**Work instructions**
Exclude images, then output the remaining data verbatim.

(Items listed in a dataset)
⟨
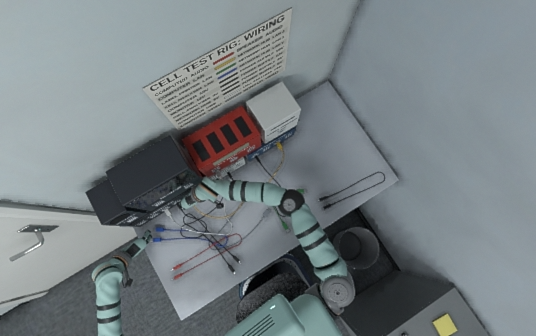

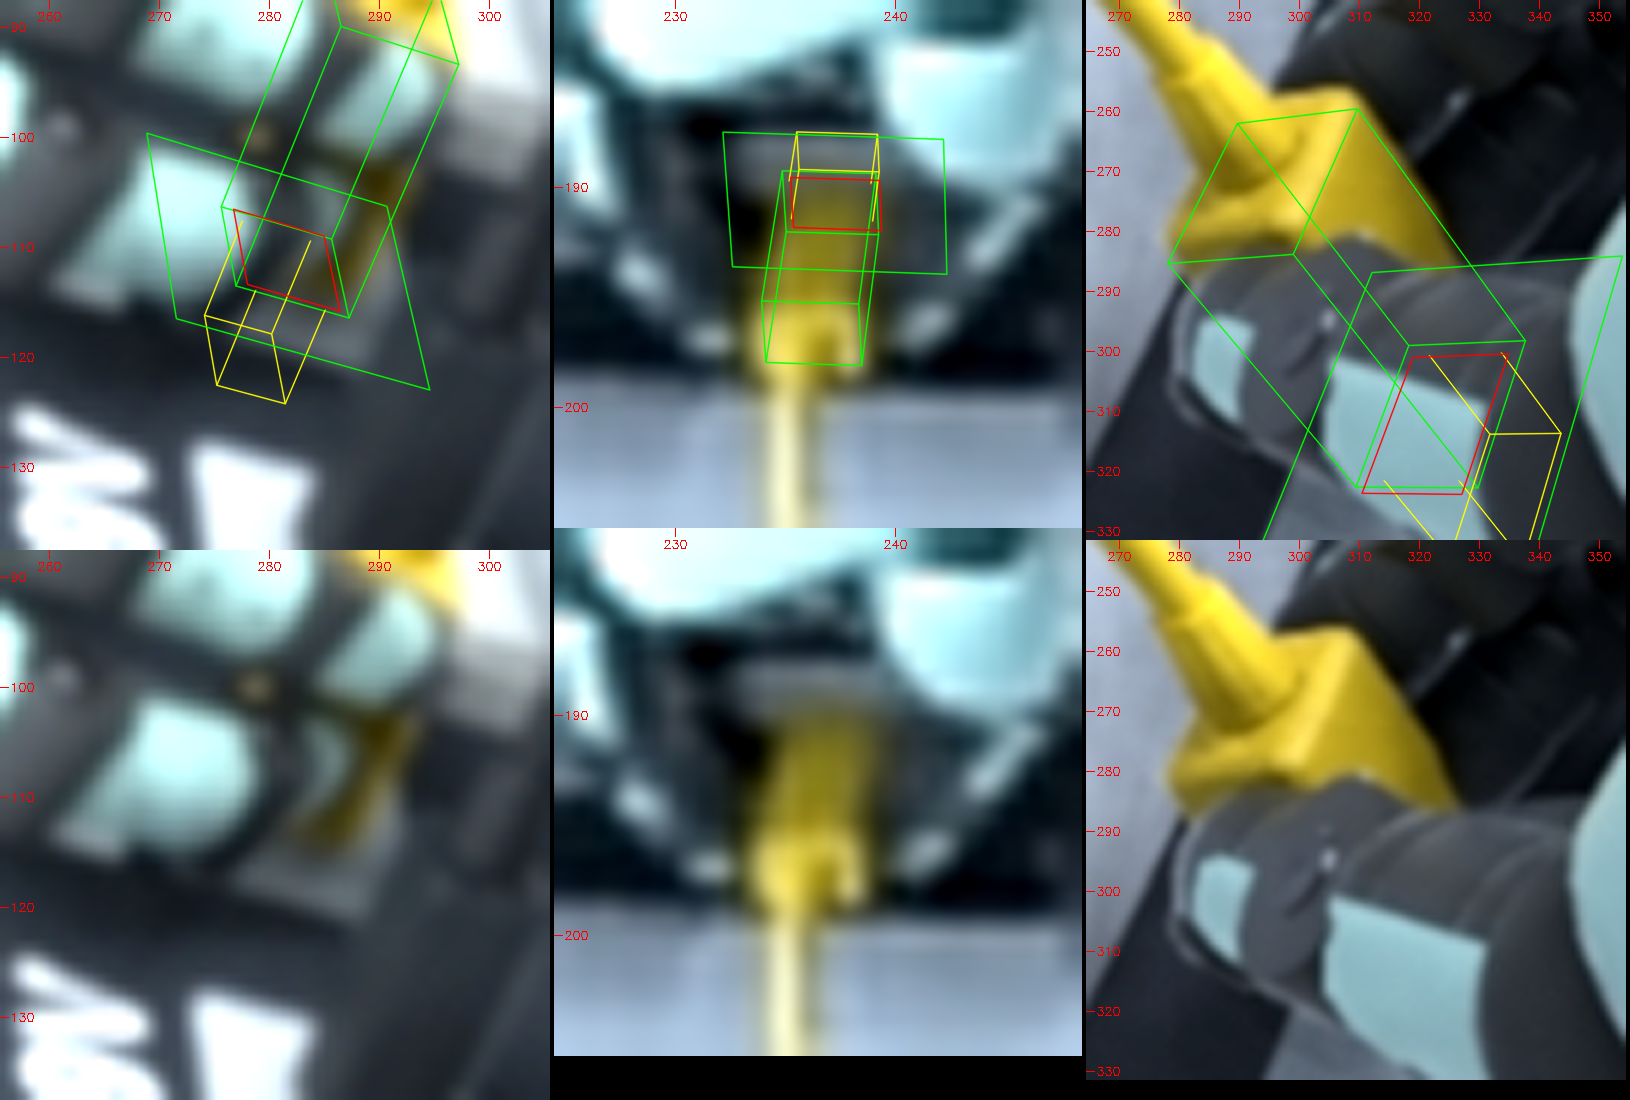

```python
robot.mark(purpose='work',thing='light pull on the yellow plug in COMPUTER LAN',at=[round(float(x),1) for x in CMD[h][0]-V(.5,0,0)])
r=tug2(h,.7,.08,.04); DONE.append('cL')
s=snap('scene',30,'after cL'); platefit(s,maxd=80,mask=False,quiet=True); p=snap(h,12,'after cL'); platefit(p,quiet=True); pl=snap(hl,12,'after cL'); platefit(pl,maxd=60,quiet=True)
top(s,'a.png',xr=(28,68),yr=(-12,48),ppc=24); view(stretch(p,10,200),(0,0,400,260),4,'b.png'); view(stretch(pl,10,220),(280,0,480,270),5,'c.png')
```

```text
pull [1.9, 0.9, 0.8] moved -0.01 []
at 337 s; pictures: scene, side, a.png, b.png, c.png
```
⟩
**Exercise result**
```python
robot.mark(purpose='work',thing='light pull on the yellow plug in COMPUTER LAN',at=[round(float(x),1) for x in CMD[h][0]-V(.5,0,0)])
r=tug2(h,.7,.08,.04); DONE.append('cL')
s=snap('scene',30,'after cL'); platefit(s,maxd=80,mask=False,quiet=True); p=snap(h,12,'after cL'); platefit(p,quiet=True); pl=snap(hl,12,'after cL'); platefit(pl,maxd=60,quiet=True)
top(s,'a.png',xr=(28,68),yr=(-12,48),ppc=24); view(stretch(p,10,200),(0,0,400,260),4,'b.png'); view(stretch(pl,10,220),(280,0,480,270),5,'c.png')
```

```text
pull [1.9, 0.9, 0.8] moved -0.01 []
at 337 s; pictures: scene, side, a.png, b.png, c.png
```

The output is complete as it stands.